The purpose of this post is to explain all the words in the previous sentence, and to show the proof, except for the major step of proving a certain identity.

There are at least a couple of reasons why more computer scientists should know about this result. One is that it is nice to see a connection, even if just at a syntactic level, between analytic facts that imply that the primes are pseudorandom and analytic facts that imply that good expanders are pseudorandom (the connection is deeper in the case of the Ramanujan Cayley graphs constructed by Lubotzky, Phillips and Sarnak). The other is that the argument looks at eigenvalues of the adjacency matrix of a graph as roots of a characteristic polynomial, a view that is usually not very helpful in achieving quantitative result, with the important exception of the work of Marcus, Spielman and Srivastava on interlacing polynomials.

Let us start with the Riemann zeta function. I apologize in advance to anybody who is familiar with the subject because I will probably say that analytic number theory equivalent of “by definition, a problem is NP-complete if it requires exponential time to be solved,” or worse.

One can define, for every real number {s>1}

\displaystyle \zeta (s) := \sum_{n=1}^{\infty} \frac 1 {n^s} \ \ \ \ \ (1)

 

And in fact the right-hand side above is well defined also if {s} is complex, provided {Re(s) > 1}.

It turns out that, just as you can specify a polynomial at a few points and have it uniquely defined at all points, it is possible to specify a complex function in a small range and, if one insists that the function be “nice,” this will fix it everywhere. A complex function is holomorphic if it is differentiable in a neighborhood of every point, which implies that it is infinitely differentiable and always equal to its Taylor series. It is meromorphic if this happens except at a set of isolated points. As it happens, there is only one meromorphic function that agrees with {\zeta} (as defined in (1)) on all complex numbers {s} with {Re(s) > 1}, and that is defined on the whole complex plane, and we will now use {\zeta} to denote this extended function.

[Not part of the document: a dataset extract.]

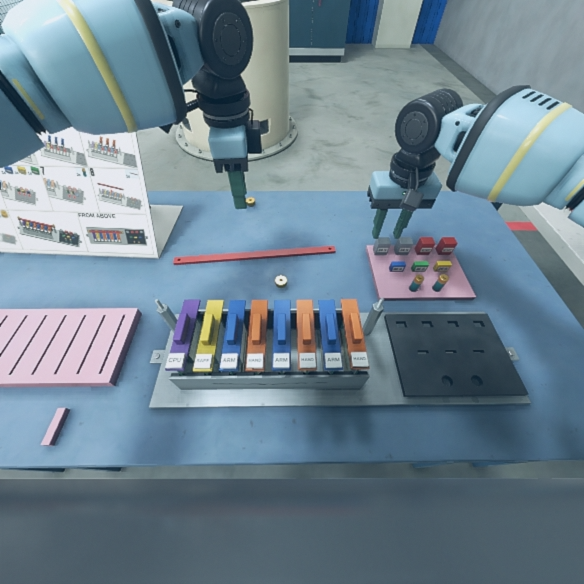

There are several interesting facts about {\zeta}, after this extension, some going back to Euler (who worked them out before there were satisfactory definitions for what he was doing), such as the fact that {\zeta(-1) = -\frac 1 {12}}, which one could state dramatically as

\displaystyle 1 + 2 + 3 + \ldots + n + \ldots = - \frac 1 {12}

as in this much watched video.

One connection between the {\zeta} function and primes is the Euler formula

\displaystyle \zeta(s) = \prod_{p \ \rm prime} \frac { 1 } { 1 - p^{-s}} \ \ \ \ \ (2)

 

The reason the {\zeta} function comes up in number theory is that when one tries to bound how many primes there are between {2} and {n}, after writing an expression for it, and taking a Dirichlet transform, one ends up with terms that blow up if {\zeta(s)} is zero for certain values of {s}.

I will give some intuition for this connection, so that we can see that this is somewhat different, even syntactically, from the result for graphs that is the focus of this post.

Consider the von Mangoldt function {\Lambda} defined so that {\Lambda(n) = \log p} if {n} is a power of the prime {p} and {\Lambda(n) = 0} otherwise. (For example, {\Lambda( 31) = \log 31, \Lambda ( 32 ) = \log 2, \Lambda ( 33 )=0}). Then it is not difficult to prove that

\displaystyle \# ( \mbox{ primes } \leq N ) = \frac 1 {\log N} \sum_{n=1}^N \Lambda(n) + N^{.5 + o(1)}

so proving that the number of primes up to {N} is {(1 + o(1)) N /\log N} (the prime number theorem) is equivalent to proving

\displaystyle \sum_{n=1}^N \Lambda(n ) = (1+o(1)) \cdot N \ \ \ \ \ (3)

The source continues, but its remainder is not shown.